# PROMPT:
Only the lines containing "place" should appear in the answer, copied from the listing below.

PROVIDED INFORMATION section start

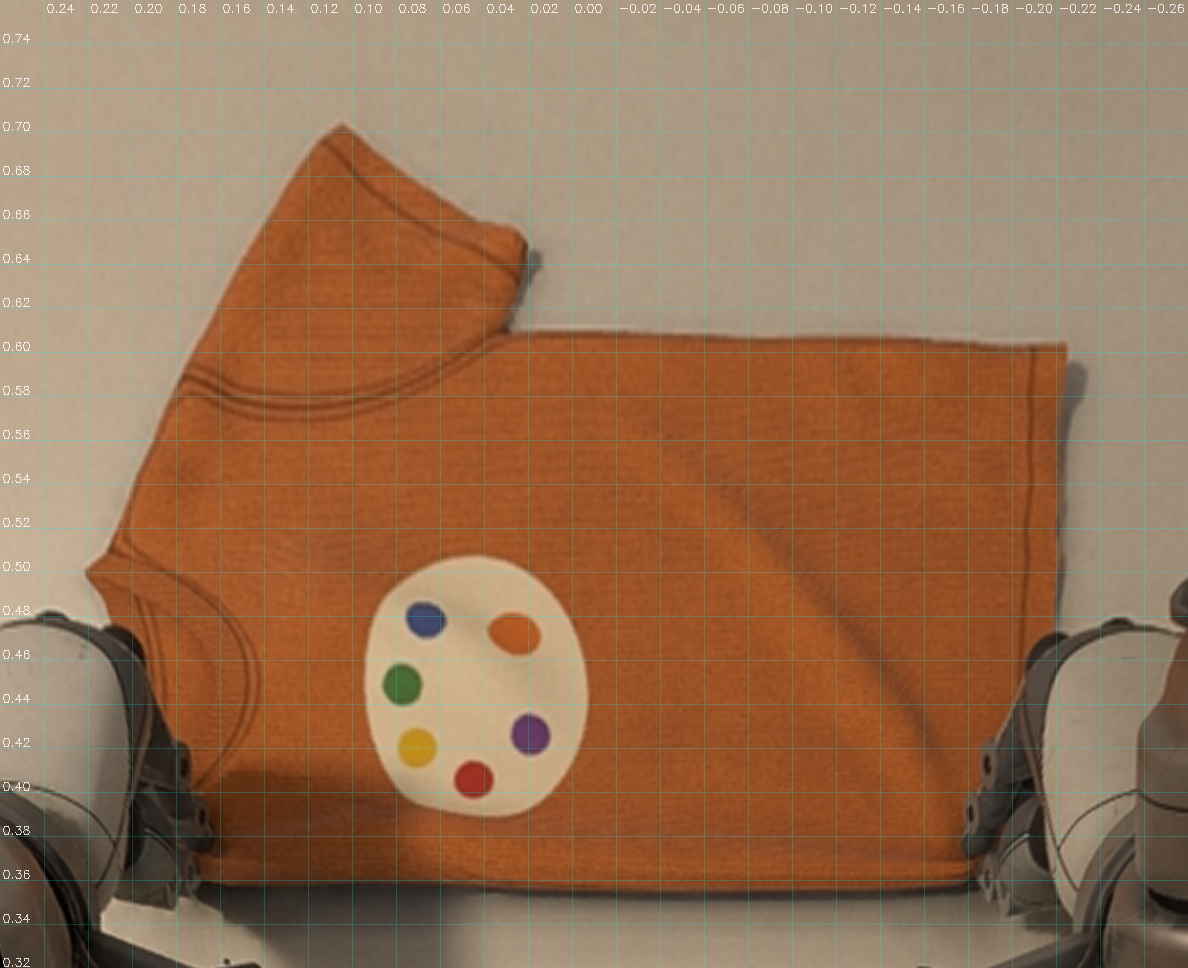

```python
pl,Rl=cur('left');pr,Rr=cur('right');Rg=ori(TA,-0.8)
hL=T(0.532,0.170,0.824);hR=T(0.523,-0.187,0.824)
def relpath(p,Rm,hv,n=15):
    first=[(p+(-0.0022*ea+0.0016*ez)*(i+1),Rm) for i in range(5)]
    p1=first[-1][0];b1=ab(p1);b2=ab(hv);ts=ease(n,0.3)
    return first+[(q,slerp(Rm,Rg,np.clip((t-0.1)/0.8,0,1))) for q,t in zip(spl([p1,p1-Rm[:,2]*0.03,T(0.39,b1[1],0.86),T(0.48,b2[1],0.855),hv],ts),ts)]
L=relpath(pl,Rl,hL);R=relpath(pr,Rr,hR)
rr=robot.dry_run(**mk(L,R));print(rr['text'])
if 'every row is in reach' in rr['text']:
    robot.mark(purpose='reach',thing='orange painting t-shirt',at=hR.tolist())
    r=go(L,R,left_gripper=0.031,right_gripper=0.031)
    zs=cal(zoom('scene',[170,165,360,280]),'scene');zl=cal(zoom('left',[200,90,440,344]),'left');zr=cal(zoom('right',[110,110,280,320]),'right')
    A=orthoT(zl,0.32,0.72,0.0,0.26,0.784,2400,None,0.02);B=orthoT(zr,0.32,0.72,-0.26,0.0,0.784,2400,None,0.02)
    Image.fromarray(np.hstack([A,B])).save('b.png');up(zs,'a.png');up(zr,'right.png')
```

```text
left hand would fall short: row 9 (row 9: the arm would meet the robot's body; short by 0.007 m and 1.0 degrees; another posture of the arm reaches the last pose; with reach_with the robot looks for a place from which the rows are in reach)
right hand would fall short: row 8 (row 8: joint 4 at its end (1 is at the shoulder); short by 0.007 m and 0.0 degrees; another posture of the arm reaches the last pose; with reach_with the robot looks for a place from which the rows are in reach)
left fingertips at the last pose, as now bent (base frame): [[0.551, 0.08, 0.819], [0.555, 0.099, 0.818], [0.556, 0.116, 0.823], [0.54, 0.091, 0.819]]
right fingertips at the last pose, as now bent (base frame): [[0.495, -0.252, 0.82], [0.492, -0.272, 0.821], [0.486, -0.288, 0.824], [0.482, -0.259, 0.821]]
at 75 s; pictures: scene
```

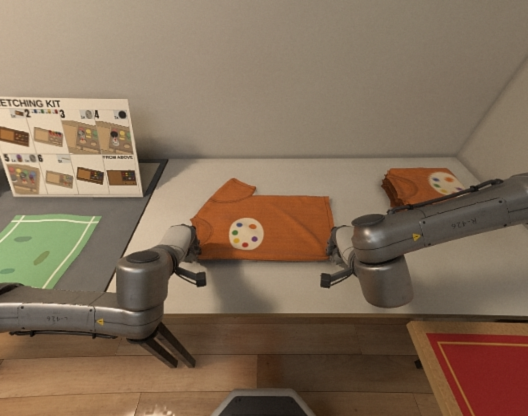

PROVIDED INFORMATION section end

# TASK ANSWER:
left hand would fall short: row 9 (row 9: the arm would meet the robot's body; short by 0.007 m and 1.0 degrees; another posture of the arm reaches the last pose; with reach_with the robot looks for a place from which the rows are in reach)
right hand would fall short: row 8 (row 8: joint 4 at its end (1 is at the shoulder); short by 0.007 m and 0.0 degrees; another posture of the arm reaches the last pose; with reach_with the robot looks for a place from which the rows are in reach)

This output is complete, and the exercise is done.